German-Russian merchant (1854–1924)

Adolph Traugott Arthur Dattan (Адольф Васильевич Даттан; 22 October 1854 – 14 August 1924) was a German-Russian merchant and part-owner of Kunst and Albers, a large trading company in Vladivostok, Russia. He made a name for himself as a philanthropist and supporter of the sciences. During World War I, he was exiled under suspicion of espionage to a remote area of Siberia.

==Life==
Adolph Dattan was born in Rudersdorf, near Buttstädt, Germany, the youngest of ten children. His father was a Lutheran village pastor and the family was of modest means. He completed all ten years of his schooling at home, as was not unusual for pastors' children at that time. His father, as a young man, had been a private tutor in the home of a Prussian baron in Southern France.
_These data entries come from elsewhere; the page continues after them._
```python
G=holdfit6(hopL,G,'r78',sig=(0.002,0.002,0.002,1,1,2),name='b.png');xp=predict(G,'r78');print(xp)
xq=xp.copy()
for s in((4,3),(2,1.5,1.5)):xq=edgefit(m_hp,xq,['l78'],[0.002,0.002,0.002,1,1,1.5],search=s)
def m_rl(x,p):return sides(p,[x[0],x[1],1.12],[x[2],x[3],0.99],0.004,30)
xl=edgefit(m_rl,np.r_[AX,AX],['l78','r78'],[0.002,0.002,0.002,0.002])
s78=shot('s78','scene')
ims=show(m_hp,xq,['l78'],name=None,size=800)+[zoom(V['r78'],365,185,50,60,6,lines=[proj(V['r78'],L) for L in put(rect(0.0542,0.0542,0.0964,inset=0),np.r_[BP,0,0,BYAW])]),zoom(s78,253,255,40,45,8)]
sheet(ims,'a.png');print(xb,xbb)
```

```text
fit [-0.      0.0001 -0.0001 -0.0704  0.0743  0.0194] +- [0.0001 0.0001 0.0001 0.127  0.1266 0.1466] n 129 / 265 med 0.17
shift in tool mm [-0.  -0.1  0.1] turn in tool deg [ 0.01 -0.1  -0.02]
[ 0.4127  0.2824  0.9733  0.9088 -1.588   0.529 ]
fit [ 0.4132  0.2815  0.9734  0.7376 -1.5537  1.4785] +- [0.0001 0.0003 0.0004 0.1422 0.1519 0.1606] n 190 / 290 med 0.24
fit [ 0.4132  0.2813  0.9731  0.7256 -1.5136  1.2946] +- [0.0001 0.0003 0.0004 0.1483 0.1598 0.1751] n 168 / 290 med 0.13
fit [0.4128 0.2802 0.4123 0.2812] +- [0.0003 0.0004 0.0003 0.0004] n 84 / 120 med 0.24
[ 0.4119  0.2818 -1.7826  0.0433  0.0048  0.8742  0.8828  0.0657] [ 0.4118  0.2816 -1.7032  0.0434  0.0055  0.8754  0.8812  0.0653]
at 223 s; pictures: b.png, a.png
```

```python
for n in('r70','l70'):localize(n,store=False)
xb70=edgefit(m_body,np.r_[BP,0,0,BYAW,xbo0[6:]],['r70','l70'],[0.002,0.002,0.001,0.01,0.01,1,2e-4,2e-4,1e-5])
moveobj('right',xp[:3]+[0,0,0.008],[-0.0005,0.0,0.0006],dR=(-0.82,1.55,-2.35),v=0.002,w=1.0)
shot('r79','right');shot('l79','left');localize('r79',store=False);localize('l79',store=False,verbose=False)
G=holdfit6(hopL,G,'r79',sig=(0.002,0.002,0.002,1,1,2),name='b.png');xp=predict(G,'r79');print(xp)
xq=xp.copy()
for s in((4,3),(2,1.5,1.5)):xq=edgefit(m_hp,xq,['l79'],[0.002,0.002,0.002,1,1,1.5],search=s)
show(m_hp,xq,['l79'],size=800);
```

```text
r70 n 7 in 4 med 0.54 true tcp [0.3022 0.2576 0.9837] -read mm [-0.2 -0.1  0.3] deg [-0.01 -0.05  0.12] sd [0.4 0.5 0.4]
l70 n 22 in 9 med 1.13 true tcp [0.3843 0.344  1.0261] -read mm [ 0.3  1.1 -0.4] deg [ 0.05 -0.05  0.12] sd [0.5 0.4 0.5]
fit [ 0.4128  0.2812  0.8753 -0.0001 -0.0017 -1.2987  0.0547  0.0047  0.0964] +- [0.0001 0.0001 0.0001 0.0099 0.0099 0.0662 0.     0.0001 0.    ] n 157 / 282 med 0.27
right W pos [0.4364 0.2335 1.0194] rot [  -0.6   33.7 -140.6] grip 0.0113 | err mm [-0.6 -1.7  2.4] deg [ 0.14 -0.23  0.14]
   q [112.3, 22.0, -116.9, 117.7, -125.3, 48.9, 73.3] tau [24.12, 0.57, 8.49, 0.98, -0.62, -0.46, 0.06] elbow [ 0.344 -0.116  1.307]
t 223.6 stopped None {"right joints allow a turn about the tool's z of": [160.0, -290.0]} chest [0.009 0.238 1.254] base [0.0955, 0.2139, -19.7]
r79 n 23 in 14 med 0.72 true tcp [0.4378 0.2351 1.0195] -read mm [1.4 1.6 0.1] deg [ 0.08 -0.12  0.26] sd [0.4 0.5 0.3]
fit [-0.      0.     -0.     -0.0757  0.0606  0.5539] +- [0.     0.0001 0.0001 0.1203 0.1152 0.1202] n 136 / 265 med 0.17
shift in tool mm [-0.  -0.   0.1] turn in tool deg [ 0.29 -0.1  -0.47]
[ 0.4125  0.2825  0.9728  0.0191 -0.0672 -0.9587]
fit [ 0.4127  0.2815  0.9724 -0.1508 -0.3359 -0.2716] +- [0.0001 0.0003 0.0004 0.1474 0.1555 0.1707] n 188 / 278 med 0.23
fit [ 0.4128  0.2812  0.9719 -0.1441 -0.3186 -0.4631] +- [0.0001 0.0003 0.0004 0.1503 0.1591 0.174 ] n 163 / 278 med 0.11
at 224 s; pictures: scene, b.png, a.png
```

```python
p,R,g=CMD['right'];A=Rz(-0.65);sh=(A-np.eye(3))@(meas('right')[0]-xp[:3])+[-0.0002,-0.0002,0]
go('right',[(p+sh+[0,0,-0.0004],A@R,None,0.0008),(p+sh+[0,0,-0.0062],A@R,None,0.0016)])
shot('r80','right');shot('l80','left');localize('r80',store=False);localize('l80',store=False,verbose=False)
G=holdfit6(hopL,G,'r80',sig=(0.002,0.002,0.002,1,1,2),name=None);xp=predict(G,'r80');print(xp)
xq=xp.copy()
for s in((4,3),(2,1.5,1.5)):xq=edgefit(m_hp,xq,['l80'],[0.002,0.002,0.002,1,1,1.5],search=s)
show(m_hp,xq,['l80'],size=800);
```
===Training and early work===
Dattan completed a four-year merchant's apprenticeship in the business of his brother-in-law in Naumburg, where he continued to make do with limited means. At the age of 18 he moved to Hamburg, a first step toward his goal of emigrating to South America. For the next two years, he worked in various positions, mostly as a bookkeeper, while at the same time furthering his schooling. He earned additional income by keeping the books for a Hamburg jeweller by the name of Fritz Albers, the brother of Gustav Ludewig Albers, who in 1864 together with Gustav Kunst had founded the trading company Kunst & Albers in Vladivostok.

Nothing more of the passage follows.